Sur le papier l'histoire peut sonner banale. Mais le détail accumulé dans le montage prudent de Zhang (avec un ordre entier consacré à la réparation d'une boule cassée(violée), dans closeup) et le pouvoir(puissance) de widescreen de Hou Yong lensing et le filigrane de Bao San le score orchestral, est tel que le film commence à manifester un courant sous-marin émotionnel fort dans sa deuxième moitié. Après que Zhao Di a tenu une veille apparemment infinie, Luo Changyu retourne finalement pendant un jour, en fuite, avant le retour "à la ville" où on lui a ordonné(commandé) de rester. La paire n'est pas réunie jusqu'à deux ans plus tard.

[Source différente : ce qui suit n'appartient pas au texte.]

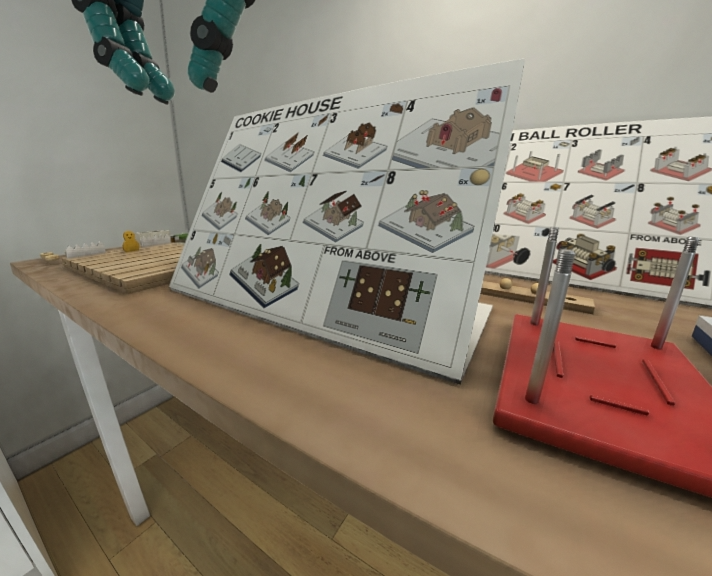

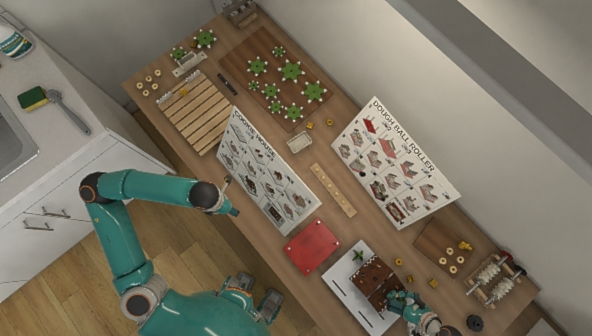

Notablement, Zhang n'est pas concerné par des événements extérieurs, malgré le fait que la section de retour en arrière est mise pendant un de Communiste les périodes les plus turbulentes et horribles de la Chine. La raison du départ soudain de Luo Changyu n'est jamais spécifiée, quoiqu'il fasse évidemment partie d'une purge politique; et sauf un slogan doux peint sur le mur scolaire, la conception de production est presque complètement sans l'attirail habituel dans des histoires des années 50 (des bannières, des slogans, et d'autres.).

Tout est concentré sur l'histoire d'amour centrale et, plus spécifiquement, Zhao Di, par dont les yeux et des sentiments nous observons la force du rapport - une force qui joue dans la section finale du pic's comme le cortège funèbre est arrangé en jour présent. Luo Changyu lui-même est peu vu et backgrounded même moins : Nous acceptons l'obligation de Zhao Di à l'homme dans sa vie bien que nous en voyions seulement son côté.

Comme la jeune avance(plomb) féminine, la dernière découverte de Zhang, Zhang Ziyi, est tous les deux et parfaitement coup sérieusement mignon. Par contraste avec le premier paysan de l'helmer's pics avec le Gong d'actrice Li, "la Route" n'est pas un mélodrame sexuel mud-under-the-fingernails. Au lieu de cela, il attire les conventions de romans chinois dans la ligne du courant dominant - "le récit poétique," dans les mots du directeur - mais les raffine à un haut degré de pureté qui est presque abstraite : Zhao Di a des dents parfaites et un teint impeccable, de jolies nattes et des vêtements de paysan chic. Quand le pic retourne à B& et le jour présent, l'effet est ahurissant.

Comme le fils contempo, le Soleil est en grande partie une page blanche, ses émotions transmises par le commentaire. Et Li, comme la mère aveugle, médisante de Zhao Di et Zhao, comme Zhao Di actuelle, est excellent. Le titre chinois original signifie simplement "Mon Père et Mère."

Zhao Di, Jeune ..........

Zhang Ziyi Luo Yusheng .............

Soleil Honglei Luo Changyu .............

Zheng Hao Zhao Di, Vieux ............

Zhao Yuelin Grand-mère .............

Li Maire de Poubelle, Vieux ..............

Chang Guifa Maire ...................

Chanté Wencheng Charpentier Xia, Vieux ......

Liu Qi Charpentier Xia ...........

Ji Bo Réparateur de Poterie ......

Zhang Zhongxi

Une sortie de Classiques d'Images Sony (aux Etats-Unis) d'une Production de Film d'Images de la Colombie présentation de l'Asie d'un Studio Guangxi / Beijing production de New Picture Distribution Co.. Produit par Zhao Yu. Producteur exécutif, Zhang Weiping. Adressé(dirigé) par Zhang Yimou. Scénario, Bao Shi, basé sur son roman "Souvenir." Caméra (couleur, widescreen), Hou Yong; rédacteur, Zhai Ru; musique, Bao San; directeur d'art, Cao Jiuping; designer de costume, Dong Huamiao; son (Dolby SRD), Wu Lala; aide de directeur, Xie Dong. Passé en revue à Festival du cinéma de Berlin (concurrence), le 15 février 2000.